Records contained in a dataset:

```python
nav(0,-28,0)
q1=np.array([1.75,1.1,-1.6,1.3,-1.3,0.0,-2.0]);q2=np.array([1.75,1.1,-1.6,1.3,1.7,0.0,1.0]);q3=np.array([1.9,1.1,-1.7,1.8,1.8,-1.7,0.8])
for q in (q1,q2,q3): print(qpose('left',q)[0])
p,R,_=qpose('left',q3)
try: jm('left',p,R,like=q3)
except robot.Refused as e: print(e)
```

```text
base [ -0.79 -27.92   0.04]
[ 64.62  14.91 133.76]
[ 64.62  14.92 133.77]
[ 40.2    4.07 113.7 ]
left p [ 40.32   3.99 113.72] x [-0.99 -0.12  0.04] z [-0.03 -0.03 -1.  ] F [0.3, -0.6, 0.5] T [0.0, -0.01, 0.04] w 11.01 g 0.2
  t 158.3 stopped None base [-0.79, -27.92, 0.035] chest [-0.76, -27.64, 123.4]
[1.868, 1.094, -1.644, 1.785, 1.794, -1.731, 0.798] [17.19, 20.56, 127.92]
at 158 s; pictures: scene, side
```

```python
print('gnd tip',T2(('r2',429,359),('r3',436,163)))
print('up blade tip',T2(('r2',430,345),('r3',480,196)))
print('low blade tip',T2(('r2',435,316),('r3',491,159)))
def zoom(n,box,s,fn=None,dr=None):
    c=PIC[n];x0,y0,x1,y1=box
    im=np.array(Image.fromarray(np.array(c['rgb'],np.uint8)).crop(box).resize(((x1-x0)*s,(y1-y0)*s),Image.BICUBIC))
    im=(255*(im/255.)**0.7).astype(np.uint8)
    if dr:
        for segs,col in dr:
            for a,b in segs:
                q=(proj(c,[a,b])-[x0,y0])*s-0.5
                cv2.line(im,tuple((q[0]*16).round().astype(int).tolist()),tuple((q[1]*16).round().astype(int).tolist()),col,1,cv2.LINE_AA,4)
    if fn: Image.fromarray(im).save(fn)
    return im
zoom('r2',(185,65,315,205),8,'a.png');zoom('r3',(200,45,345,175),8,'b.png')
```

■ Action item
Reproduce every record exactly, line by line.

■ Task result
```python
nav(0,-28,0)
q1=np.array([1.75,1.1,-1.6,1.3,-1.3,0.0,-2.0]);q2=np.array([1.75,1.1,-1.6,1.3,1.7,0.0,1.0]);q3=np.array([1.9,1.1,-1.7,1.8,1.8,-1.7,0.8])
for q in (q1,q2,q3): print(qpose('left',q)[0])
p,R,_=qpose('left',q3)
try: jm('left',p,R,like=q3)
except robot.Refused as e: print(e)
```

```text
base [ -0.79 -27.92   0.04]
[ 64.62  14.91 133.76]
[ 64.62  14.92 133.77]
[ 40.2    4.07 113.7 ]
left p [ 40.32   3.99 113.72] x [-0.99 -0.12  0.04] z [-0.03 -0.03 -1.  ] F [0.3, -0.6, 0.5] T [0.0, -0.01, 0.04] w 11.01 g 0.2
  t 158.3 stopped None base [-0.79, -27.92, 0.035] chest [-0.76, -27.64, 123.4]
[1.868, 1.094, -1.644, 1.785, 1.794, -1.731, 0.798] [17.19, 20.56, 127.92]
at 158 s; pictures: scene, side
```

```python
print('gnd tip',T2(('r2',429,359),('r3',436,163)))
print('up blade tip',T2(('r2',430,345),('r3',480,196)))
print('low blade tip',T2(('r2',435,316),('r3',491,159)))
def zoom(n,box,s,fn=None,dr=None):
    c=PIC[n];x0,y0,x1,y1=box
    im=np.array(Image.fromarray(np.array(c['rgb'],np.uint8)).crop(box).resize(((x1-x0)*s,(y1-y0)*s),Image.BICUBIC))
    im=(255*(im/255.)**0.7).astype(np.uint8)
    if dr:
        for segs,col in dr:
            for a,b in segs:
                q=(proj(c,[a,b])-[x0,y0])*s-0.5
                cv2.line(im,tuple((q[0]*16).round().astype(int).tolist()),tuple((q[1]*16).round().astype(int).tolist()),col,1,cv2.LINE_AA,4)
    if fn: Image.fromarray(im).save(fn)
    return im
zoom('r2',(185,65,315,205),8,'a.png');zoom('r3',(200,45,345,175),8,'b.png')
```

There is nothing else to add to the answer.